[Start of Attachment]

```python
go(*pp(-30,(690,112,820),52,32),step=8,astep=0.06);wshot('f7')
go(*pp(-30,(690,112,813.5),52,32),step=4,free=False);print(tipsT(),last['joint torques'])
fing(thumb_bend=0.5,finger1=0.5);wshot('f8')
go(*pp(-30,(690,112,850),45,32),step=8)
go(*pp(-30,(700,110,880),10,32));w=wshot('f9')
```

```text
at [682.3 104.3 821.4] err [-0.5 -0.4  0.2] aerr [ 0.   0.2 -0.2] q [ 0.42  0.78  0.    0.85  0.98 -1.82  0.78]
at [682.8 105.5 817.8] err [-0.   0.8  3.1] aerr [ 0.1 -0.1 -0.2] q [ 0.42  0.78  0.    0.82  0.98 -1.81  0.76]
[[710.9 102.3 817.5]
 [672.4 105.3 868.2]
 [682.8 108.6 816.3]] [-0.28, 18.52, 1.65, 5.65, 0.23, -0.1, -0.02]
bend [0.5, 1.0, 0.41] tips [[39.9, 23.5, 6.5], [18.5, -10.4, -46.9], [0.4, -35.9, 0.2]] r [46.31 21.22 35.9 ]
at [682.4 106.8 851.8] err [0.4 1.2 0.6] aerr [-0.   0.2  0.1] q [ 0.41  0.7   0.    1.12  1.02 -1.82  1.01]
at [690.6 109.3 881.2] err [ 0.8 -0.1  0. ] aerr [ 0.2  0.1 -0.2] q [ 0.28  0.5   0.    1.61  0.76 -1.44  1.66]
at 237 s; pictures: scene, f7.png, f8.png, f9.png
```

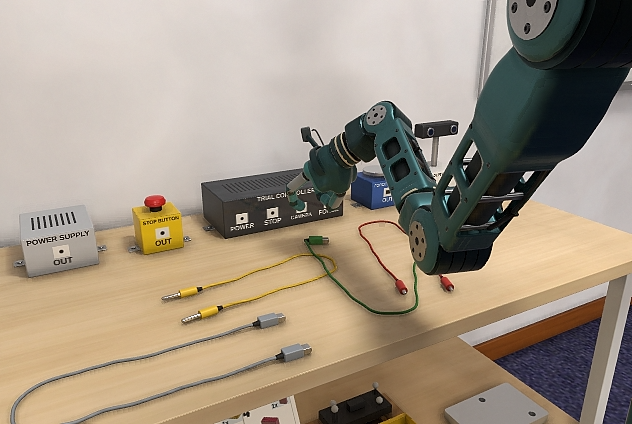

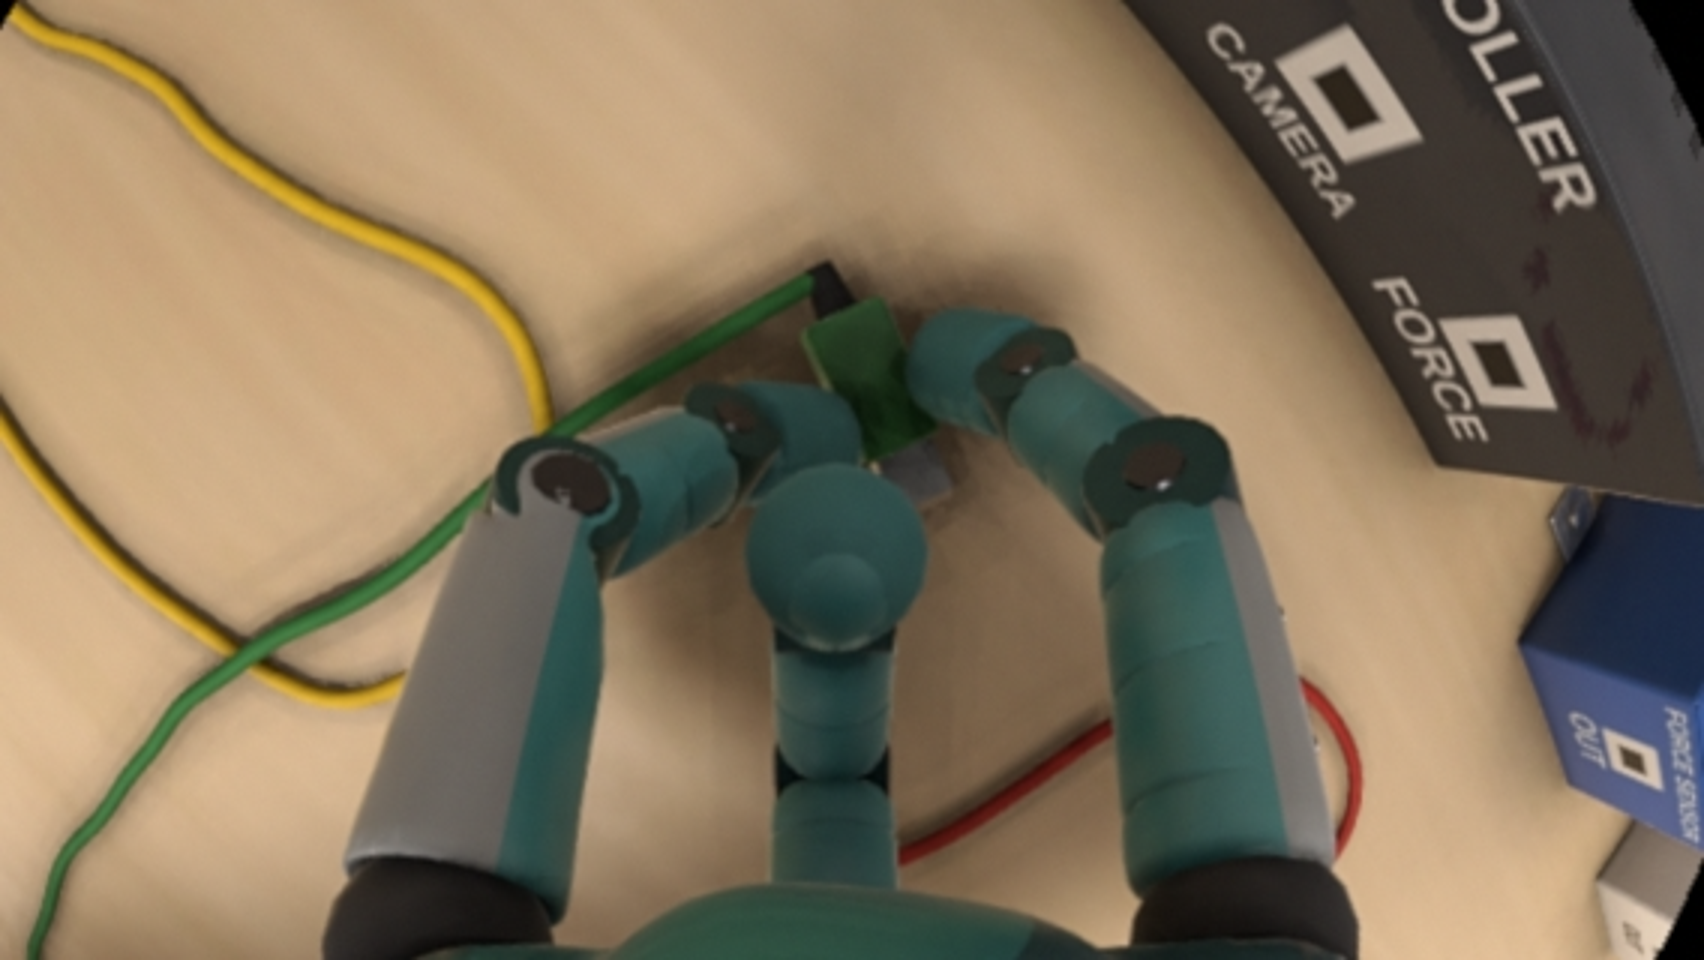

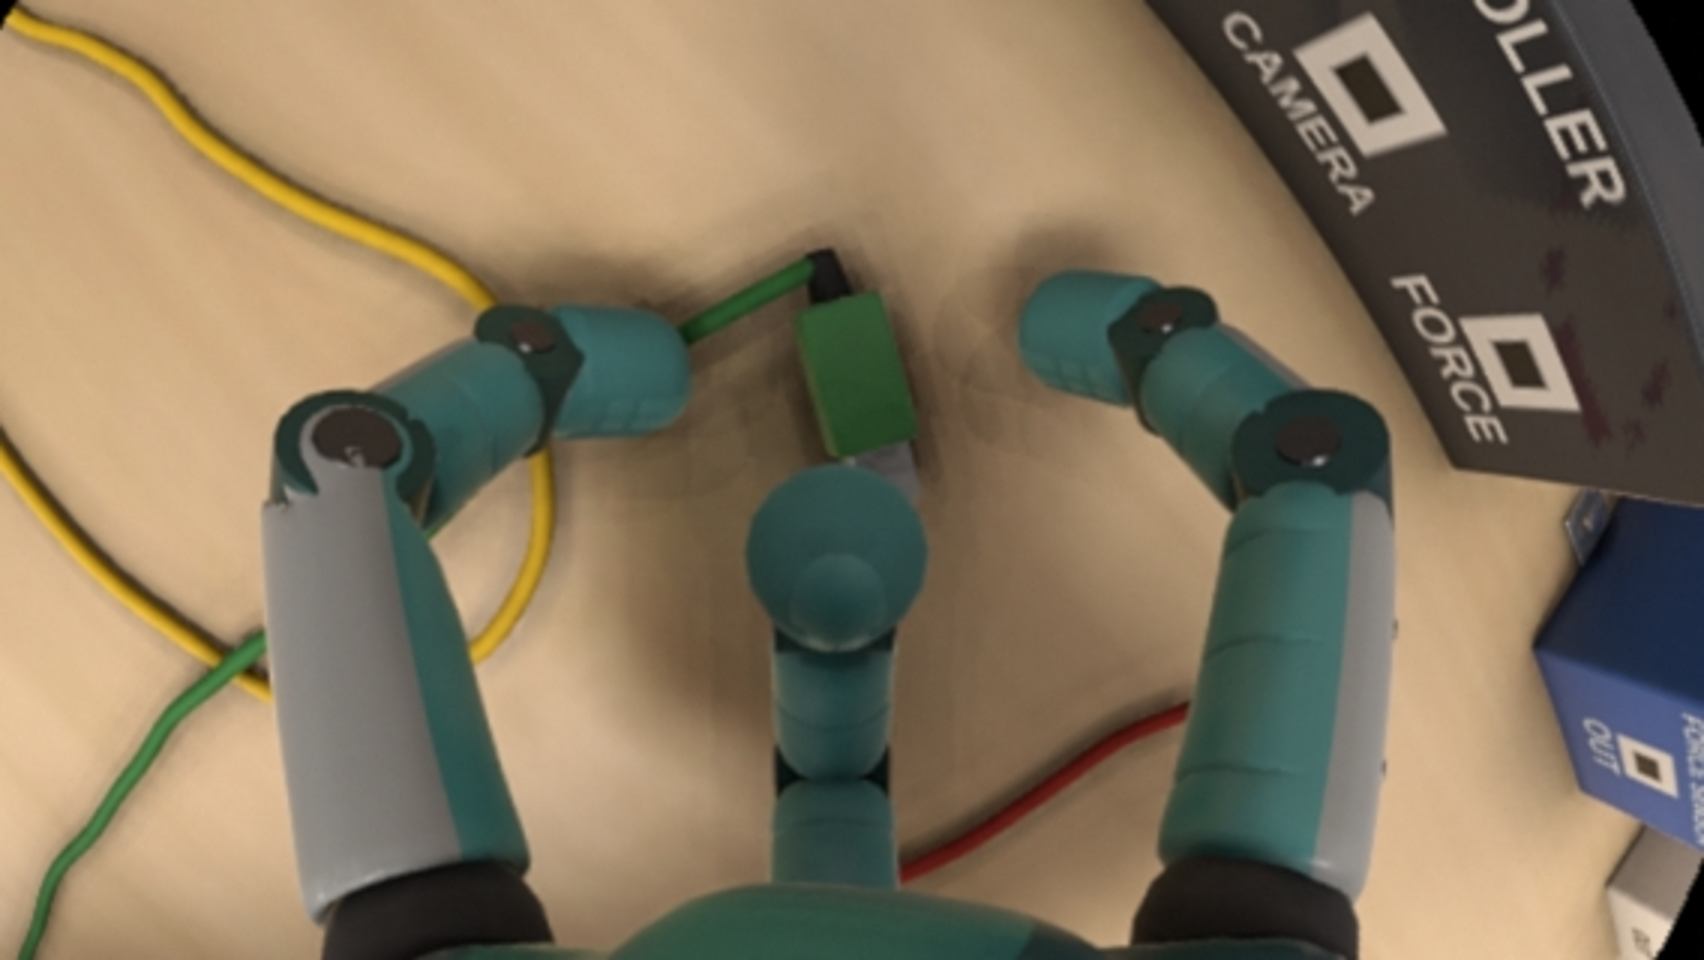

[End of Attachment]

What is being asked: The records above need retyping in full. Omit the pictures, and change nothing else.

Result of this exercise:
```python
go(*pp(-30,(690,112,820),52,32),step=8,astep=0.06);wshot('f7')
go(*pp(-30,(690,112,813.5),52,32),step=4,free=False);print(tipsT(),last['joint torques'])
fing(thumb_bend=0.5,finger1=0.5);wshot('f8')
go(*pp(-30,(690,112,850),45,32),step=8)
go(*pp(-30,(700,110,880),10,32));w=wshot('f9')
```

```text
at [682.3 104.3 821.4] err [-0.5 -0.4  0.2] aerr [ 0.   0.2 -0.2] q [ 0.42  0.78  0.    0.85  0.98 -1.82  0.78]
at [682.8 105.5 817.8] err [-0.   0.8  3.1] aerr [ 0.1 -0.1 -0.2] q [ 0.42  0.78  0.    0.82  0.98 -1.81  0.76]
[[710.9 102.3 817.5]
 [672.4 105.3 868.2]
 [682.8 108.6 816.3]] [-0.28, 18.52, 1.65, 5.65, 0.23, -0.1, -0.02]
bend [0.5, 1.0, 0.41] tips [[39.9, 23.5, 6.5], [18.5, -10.4, -46.9], [0.4, -35.9, 0.2]] r [46.31 21.22 35.9 ]
at [682.4 106.8 851.8] err [0.4 1.2 0.6] aerr [-0.   0.2  0.1] q [ 0.41  0.7   0.    1.12  1.02 -1.82  1.01]
at [690.6 109.3 881.2] err [ 0.8 -0.1  0. ] aerr [ 0.2  0.1 -0.2] q [ 0.28  0.5   0.    1.61  0.76 -1.44  1.66]
at 237 s; pictures: scene, f7.png, f8.png, f9.png
```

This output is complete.